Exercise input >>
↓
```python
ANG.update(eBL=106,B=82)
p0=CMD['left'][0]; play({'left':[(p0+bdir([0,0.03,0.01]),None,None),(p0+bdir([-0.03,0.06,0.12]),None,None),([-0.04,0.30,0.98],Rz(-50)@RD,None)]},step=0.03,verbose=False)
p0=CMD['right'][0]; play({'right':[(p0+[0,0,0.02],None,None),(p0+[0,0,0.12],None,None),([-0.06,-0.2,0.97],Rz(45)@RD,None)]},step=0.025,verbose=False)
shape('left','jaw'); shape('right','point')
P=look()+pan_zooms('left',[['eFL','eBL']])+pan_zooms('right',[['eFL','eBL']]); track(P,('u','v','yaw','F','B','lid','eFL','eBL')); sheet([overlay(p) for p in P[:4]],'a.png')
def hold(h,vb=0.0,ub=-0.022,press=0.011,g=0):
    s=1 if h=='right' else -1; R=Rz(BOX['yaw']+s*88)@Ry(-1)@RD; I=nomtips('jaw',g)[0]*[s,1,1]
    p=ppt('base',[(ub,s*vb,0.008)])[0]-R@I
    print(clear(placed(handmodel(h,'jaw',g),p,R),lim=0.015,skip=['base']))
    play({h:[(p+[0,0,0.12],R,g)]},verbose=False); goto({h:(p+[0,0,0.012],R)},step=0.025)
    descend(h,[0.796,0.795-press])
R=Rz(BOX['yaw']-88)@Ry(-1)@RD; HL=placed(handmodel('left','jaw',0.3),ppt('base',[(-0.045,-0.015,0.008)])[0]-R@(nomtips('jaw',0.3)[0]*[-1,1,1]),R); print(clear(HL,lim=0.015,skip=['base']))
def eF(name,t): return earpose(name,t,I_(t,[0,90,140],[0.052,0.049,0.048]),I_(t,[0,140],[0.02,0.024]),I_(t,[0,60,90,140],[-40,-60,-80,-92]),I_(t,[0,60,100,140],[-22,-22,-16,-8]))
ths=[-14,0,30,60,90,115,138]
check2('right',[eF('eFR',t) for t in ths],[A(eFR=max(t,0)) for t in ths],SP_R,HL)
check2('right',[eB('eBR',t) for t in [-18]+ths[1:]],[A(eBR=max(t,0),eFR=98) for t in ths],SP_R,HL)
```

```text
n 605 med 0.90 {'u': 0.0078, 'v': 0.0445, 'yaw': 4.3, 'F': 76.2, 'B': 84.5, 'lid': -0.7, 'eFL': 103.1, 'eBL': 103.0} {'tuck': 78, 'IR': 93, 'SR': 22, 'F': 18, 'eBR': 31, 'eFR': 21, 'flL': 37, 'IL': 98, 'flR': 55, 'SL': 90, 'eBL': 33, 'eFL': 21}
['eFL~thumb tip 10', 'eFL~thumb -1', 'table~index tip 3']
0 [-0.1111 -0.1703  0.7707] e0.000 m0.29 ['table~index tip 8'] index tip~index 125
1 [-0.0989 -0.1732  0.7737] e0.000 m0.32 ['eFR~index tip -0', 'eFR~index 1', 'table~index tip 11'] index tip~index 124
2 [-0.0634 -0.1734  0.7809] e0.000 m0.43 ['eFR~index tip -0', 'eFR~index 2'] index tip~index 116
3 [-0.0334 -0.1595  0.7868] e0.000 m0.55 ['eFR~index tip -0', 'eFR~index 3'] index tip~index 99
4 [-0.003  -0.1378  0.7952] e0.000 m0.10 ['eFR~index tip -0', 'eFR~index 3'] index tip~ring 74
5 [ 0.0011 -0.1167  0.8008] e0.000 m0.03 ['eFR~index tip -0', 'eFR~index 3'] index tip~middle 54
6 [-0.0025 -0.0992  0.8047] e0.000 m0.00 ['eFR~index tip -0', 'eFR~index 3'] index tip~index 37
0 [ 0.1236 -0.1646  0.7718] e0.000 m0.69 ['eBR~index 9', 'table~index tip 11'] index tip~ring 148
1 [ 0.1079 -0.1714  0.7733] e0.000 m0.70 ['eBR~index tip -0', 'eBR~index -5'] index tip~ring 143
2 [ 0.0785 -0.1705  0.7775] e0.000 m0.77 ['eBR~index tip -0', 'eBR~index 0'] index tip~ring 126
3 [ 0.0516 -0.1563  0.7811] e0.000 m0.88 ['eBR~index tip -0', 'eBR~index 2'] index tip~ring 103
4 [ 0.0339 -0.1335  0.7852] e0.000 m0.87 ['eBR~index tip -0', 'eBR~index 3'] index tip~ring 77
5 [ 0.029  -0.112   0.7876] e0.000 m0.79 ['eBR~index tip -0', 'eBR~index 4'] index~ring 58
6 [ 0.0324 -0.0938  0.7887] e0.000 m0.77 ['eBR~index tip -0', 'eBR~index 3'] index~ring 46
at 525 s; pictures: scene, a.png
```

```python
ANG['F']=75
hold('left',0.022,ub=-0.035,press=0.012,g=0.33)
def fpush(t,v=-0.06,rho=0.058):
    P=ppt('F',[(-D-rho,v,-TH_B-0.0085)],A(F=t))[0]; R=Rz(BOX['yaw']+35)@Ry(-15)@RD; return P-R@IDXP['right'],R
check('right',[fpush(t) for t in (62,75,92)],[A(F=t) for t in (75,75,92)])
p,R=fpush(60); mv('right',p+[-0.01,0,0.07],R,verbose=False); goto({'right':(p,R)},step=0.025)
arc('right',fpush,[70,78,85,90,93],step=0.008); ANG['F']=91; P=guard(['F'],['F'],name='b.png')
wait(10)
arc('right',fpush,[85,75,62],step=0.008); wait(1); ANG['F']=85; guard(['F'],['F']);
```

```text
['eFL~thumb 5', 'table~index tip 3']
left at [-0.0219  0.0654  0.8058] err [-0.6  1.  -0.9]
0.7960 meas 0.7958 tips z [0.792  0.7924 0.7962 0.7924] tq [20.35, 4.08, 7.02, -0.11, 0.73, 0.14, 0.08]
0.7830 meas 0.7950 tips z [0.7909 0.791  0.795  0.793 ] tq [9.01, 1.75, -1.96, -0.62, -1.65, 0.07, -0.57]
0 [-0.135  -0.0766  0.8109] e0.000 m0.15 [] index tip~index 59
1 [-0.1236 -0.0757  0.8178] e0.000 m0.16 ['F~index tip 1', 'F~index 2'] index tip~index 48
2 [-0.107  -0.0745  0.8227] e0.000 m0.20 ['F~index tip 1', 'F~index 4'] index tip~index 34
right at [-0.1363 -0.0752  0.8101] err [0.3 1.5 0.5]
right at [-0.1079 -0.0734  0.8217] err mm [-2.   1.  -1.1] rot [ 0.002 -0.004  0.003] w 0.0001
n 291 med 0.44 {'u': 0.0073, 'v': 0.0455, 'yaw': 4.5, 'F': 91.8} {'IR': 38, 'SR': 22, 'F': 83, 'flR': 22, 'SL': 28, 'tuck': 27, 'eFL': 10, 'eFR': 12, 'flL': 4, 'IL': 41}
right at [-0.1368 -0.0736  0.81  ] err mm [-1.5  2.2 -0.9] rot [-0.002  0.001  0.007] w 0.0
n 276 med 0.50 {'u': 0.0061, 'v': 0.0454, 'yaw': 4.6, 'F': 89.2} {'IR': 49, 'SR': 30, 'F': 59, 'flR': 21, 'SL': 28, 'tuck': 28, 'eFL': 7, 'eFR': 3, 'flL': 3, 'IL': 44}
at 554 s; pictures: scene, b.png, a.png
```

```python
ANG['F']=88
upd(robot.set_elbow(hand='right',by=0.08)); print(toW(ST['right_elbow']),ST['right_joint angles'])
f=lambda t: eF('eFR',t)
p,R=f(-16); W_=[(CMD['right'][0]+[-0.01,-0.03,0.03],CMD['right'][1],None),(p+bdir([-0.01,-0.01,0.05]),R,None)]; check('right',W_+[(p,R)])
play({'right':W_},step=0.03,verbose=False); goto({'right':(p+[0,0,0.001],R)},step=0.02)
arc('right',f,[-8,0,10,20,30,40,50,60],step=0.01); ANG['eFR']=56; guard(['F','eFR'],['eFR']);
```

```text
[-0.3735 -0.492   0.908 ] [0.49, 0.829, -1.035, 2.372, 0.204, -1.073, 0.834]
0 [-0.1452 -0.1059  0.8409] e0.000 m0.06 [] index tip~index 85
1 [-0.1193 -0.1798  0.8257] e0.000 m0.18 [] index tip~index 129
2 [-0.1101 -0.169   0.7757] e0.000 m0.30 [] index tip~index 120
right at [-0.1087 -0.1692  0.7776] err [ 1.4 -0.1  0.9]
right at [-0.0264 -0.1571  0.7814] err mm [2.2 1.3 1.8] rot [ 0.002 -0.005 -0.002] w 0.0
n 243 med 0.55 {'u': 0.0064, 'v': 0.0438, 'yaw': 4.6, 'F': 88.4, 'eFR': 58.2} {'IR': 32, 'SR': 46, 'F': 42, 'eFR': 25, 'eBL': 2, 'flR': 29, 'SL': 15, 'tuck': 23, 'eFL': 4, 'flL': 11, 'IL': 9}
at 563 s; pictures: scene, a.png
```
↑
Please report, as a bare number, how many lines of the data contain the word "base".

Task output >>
3